Hay otro aspecto muy interesante que debemos tener muy claro. El deterioro que produce el “pecado”, nunca se da en el orden del ser profundo, sino en el orden da las relaciones. El ser profundo de cada uno permanece siempre inviolable; por eso siempre es posible la rectificación. Son tres las relaciones en las que se puede producir el fallo. Nuestra relación con nosotros mismos (el yo cerebral se relaciona con el yo profundo), nuestra relación con Dios, y nuestra relación con los demás. Ahora bien, una relación es defectuosa, cuando uno de los términos de la relación no es el auténtico. Así, es mala una relación de mi falso yo con el verdadero Dios, pero también es nefasta, la relación de mi auténtico ser con un falso Dios. Sólo un mejor conocimiento puede superar la relación defectuosa.
“Tu fe te ha salvado”. No es lo que ha hecho y dicho Jesús  lo que salva. Es el cambio de actitud de la mujer, reconociendo y confesando su pecado, y descubriendo que por parte de Dios está superado, lo que le ha traído la salvación. En realidad se trata de una toma de conciencia de lo que Dios es, a  pesar de lo que, aparentemente, somos nosotros. Es reconocer que Dios, que me conoce mejor que yo mismo, me acepta como soy. Aquí “fe” no tiene el significado que le damos normalmente (asentimiento a unas verdades), sino como casi siempre en la Biblia, confianza en otra persona. La confianza salva siempre, porque no tiene en cuanta la calidad ni la cantidad de los fallos. No importa la gravedad de los fallos, lo que importa es la calidad de la confianza que tengamos en Dios.

meditación-contemplación

“Tus pecados están perdonados”.
El mayor obstáculo para una experiencia mística,
es el creer que mis fallos me alejan de Dios.
Este sentimiento es fruto de un desconocimiento del hombre y de Dios.

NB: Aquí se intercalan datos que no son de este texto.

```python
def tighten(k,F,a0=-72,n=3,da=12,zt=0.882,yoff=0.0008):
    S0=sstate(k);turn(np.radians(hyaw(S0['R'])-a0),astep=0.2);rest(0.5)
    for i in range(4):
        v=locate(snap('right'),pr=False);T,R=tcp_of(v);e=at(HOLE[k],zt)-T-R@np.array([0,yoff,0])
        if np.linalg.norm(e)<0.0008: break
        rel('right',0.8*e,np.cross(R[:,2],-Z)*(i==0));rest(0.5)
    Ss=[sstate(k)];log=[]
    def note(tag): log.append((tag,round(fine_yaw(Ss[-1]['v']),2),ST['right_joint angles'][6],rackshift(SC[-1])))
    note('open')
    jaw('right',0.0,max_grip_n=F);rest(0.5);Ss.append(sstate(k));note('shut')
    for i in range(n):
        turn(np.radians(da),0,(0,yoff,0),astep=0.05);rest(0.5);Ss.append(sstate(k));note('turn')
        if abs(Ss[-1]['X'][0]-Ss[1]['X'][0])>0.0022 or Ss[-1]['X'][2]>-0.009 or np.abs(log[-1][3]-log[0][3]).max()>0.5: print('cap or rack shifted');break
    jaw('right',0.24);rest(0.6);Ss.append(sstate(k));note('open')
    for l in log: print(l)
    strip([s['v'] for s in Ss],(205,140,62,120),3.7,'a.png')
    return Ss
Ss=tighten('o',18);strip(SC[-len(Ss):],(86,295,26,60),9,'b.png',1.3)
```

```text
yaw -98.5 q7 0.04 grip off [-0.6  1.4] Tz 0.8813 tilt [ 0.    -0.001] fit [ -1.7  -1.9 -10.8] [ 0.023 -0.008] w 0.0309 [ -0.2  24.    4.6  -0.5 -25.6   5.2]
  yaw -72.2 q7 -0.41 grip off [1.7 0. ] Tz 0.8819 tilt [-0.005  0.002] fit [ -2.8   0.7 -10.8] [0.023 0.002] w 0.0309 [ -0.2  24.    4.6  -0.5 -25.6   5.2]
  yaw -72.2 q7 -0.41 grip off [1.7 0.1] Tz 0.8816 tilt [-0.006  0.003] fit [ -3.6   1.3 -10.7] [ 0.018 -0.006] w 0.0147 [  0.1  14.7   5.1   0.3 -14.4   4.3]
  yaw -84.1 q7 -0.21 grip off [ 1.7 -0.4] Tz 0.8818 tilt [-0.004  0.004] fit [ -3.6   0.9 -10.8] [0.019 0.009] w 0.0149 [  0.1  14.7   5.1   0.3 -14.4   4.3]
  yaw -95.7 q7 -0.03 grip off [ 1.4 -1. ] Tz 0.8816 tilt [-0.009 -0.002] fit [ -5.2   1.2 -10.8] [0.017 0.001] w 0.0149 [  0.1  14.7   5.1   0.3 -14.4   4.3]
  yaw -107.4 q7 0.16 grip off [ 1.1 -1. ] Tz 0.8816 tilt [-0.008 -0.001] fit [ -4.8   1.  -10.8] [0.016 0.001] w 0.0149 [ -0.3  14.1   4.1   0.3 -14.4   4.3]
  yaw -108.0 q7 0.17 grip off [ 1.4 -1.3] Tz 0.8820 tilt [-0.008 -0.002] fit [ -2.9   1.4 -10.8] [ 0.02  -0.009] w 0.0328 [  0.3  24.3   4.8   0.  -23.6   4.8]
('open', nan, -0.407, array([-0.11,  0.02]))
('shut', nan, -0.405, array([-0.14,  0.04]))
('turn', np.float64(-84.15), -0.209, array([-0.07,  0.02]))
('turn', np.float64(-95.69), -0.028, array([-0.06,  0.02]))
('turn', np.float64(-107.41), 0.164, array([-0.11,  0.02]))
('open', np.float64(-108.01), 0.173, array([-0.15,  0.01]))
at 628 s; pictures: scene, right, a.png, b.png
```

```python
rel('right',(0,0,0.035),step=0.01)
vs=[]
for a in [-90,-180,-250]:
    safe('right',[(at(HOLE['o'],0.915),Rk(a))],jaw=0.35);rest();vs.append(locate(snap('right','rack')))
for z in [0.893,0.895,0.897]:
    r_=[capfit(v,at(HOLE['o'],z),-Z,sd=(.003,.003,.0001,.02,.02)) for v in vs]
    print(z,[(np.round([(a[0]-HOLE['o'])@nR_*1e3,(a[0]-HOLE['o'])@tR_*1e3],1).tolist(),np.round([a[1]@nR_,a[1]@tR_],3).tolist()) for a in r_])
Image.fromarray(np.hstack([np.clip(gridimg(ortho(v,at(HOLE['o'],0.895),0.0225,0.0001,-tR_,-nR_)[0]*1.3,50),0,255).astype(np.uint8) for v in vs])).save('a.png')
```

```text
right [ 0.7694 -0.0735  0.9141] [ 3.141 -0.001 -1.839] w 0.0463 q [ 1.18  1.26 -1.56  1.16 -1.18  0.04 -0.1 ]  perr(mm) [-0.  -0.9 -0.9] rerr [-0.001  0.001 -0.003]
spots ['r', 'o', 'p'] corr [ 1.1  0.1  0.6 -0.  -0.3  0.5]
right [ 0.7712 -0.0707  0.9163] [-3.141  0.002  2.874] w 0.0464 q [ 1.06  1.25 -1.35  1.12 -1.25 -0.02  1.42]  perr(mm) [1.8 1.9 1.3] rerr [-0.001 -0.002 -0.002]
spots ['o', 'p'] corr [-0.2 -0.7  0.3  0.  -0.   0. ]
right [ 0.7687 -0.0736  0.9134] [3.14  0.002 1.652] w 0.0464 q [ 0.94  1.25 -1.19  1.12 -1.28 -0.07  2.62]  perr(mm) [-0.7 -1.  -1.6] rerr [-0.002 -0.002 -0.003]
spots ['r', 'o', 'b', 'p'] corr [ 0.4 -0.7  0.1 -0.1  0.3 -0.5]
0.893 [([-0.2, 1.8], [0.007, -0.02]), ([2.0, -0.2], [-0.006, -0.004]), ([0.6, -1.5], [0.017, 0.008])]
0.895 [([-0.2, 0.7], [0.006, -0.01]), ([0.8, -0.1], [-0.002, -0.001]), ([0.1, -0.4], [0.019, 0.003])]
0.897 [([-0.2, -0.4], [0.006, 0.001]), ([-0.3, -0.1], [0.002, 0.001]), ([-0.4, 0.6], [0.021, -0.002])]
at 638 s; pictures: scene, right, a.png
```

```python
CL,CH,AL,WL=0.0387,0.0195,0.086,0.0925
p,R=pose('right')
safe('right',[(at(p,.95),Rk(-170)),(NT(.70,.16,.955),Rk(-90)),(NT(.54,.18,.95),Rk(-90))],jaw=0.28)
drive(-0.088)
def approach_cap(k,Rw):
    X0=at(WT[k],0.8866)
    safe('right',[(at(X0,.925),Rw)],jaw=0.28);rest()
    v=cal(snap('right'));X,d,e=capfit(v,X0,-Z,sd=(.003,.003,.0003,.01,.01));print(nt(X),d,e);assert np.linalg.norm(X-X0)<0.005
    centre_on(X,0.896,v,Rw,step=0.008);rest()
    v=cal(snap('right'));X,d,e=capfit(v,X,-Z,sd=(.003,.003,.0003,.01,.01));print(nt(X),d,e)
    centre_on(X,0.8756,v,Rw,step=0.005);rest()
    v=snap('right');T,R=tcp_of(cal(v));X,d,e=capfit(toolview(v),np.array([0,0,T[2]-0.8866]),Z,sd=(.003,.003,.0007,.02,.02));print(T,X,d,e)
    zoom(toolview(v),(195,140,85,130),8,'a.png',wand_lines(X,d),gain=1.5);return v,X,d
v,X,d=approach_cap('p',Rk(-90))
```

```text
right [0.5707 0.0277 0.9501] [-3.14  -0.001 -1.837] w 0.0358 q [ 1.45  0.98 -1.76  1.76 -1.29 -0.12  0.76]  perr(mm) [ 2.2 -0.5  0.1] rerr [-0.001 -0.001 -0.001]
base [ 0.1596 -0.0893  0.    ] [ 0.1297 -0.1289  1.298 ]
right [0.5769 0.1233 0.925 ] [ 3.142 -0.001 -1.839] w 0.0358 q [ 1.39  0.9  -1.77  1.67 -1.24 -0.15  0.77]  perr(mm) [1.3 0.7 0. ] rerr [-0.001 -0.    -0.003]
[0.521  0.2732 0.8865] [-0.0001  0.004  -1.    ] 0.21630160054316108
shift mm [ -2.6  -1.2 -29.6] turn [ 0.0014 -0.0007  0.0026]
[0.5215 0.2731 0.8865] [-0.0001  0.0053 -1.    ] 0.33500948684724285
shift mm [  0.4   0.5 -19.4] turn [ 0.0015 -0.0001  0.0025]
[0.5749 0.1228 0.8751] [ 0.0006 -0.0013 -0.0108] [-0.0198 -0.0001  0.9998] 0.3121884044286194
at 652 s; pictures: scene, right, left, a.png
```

Si no somos capaces de aceptarnos tal como somos.
Nuestra relación con Dios estará falseada y no puede llevarnos a buen puerto.
Descubrir que Dios nos acepta como somos,
Es un gran avance para que nos aceptemos también nosotros.

Si consigo ir más allá de mis fallos,
Descubriré mi ser luminoso e intachable.
Descubriré que esa parte de mi ser no depende de mi sino de Dios.
Es por tanto, amable, digno de ser amado, por Dios y por mí.